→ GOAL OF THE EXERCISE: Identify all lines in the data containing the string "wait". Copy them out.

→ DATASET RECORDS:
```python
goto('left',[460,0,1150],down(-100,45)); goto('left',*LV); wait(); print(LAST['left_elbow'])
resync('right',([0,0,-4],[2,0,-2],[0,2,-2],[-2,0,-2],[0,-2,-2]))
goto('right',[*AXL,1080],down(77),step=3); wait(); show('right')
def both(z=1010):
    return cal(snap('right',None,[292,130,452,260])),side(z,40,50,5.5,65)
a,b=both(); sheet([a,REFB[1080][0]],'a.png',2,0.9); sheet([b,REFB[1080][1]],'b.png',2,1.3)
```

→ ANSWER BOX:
goto('left',[460,0,1150],down(-100,45)); goto('left',*LV); wait(); print(LAST['left_elbow'])
goto('right',[*AXL,1080],down(77),step=3); wait(); show('right')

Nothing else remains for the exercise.